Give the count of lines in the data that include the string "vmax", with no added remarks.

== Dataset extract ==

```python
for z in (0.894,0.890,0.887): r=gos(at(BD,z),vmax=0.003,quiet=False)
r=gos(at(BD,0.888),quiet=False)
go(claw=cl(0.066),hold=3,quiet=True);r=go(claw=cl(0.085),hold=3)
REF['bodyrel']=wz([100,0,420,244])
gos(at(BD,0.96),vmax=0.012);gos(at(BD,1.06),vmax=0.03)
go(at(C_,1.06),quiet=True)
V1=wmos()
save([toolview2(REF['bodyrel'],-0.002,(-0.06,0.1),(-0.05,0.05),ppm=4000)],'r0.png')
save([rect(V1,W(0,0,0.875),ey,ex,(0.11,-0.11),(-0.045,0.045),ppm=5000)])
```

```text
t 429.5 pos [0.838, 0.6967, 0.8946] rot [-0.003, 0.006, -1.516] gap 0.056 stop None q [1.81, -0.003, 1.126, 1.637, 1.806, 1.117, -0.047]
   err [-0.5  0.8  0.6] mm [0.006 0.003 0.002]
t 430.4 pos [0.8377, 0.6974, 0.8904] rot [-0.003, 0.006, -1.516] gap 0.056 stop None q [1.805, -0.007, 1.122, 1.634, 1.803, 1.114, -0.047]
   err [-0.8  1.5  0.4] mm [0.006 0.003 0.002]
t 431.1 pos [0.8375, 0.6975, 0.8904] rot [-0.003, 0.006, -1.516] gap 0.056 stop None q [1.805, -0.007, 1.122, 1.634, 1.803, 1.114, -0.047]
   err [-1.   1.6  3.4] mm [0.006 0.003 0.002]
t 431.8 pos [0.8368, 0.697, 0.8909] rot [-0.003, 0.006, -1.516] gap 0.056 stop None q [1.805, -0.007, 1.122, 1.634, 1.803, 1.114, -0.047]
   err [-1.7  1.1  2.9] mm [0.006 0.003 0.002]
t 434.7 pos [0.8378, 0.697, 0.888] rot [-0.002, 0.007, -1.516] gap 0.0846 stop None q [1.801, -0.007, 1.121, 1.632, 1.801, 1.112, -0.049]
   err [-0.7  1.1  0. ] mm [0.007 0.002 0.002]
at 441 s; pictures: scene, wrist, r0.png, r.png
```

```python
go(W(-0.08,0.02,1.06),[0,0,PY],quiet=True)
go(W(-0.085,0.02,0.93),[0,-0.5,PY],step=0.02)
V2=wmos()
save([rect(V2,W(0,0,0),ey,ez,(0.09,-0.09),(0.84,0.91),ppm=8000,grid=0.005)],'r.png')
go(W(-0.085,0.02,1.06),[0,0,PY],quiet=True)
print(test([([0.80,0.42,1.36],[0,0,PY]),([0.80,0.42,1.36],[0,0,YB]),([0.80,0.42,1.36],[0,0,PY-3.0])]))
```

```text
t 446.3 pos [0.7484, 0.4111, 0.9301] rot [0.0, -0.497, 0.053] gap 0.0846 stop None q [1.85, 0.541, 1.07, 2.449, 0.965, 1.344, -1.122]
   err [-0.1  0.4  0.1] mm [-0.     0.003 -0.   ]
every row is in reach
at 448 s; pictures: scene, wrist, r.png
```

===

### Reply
2